The 1816 Vermont gubernatorial election took place on September 3, 1816. It resulted in the election of Jonas Galusha to a one-year term.

The Vermont General Assembly met in Montpelier on October 10. The Vermont House of Representatives appointed a committee to review the votes of the freemen of Vermont for governor, lieutenant governor, treasurer, and members of the governor's council. The committee determined that incumbent Jonas Galusha had defeated Samuel Strong, a major general of the state militia and a former member of the Vermont House to win a one-year term.

In the election for lieutenant governor, the legislature's canvassing committee determined that incumbent Paul Brigham had attained a majority over former lieutenant governor William Chamberlain to win election to a one-year term.
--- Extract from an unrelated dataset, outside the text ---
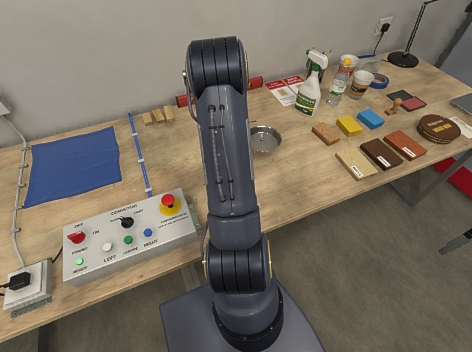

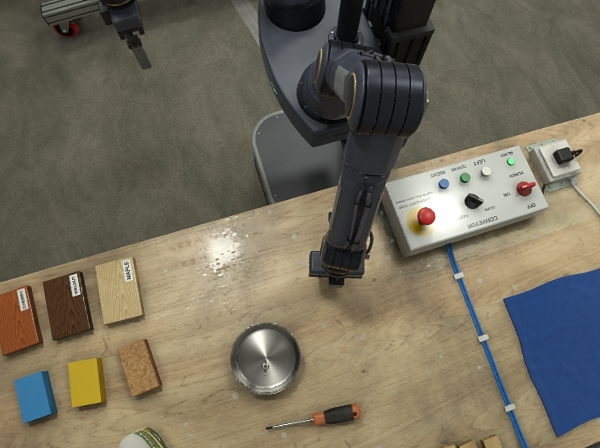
According to a contemporary newspaper article, the vote totals were: Brigham, 17,124 (55.1%); Chamberlain 13,934 (44.9%).

Benjamin Swan was elected to a one-year term as treasurer, his seventeenth. Swan, a Federalist was also endorsed by the Democratic-Republicans, and so was effectively unopposed for reelection. According to a contemporary newspaper account, he received 27,248 votes (99.8%), with 44 (0.2%) scattering.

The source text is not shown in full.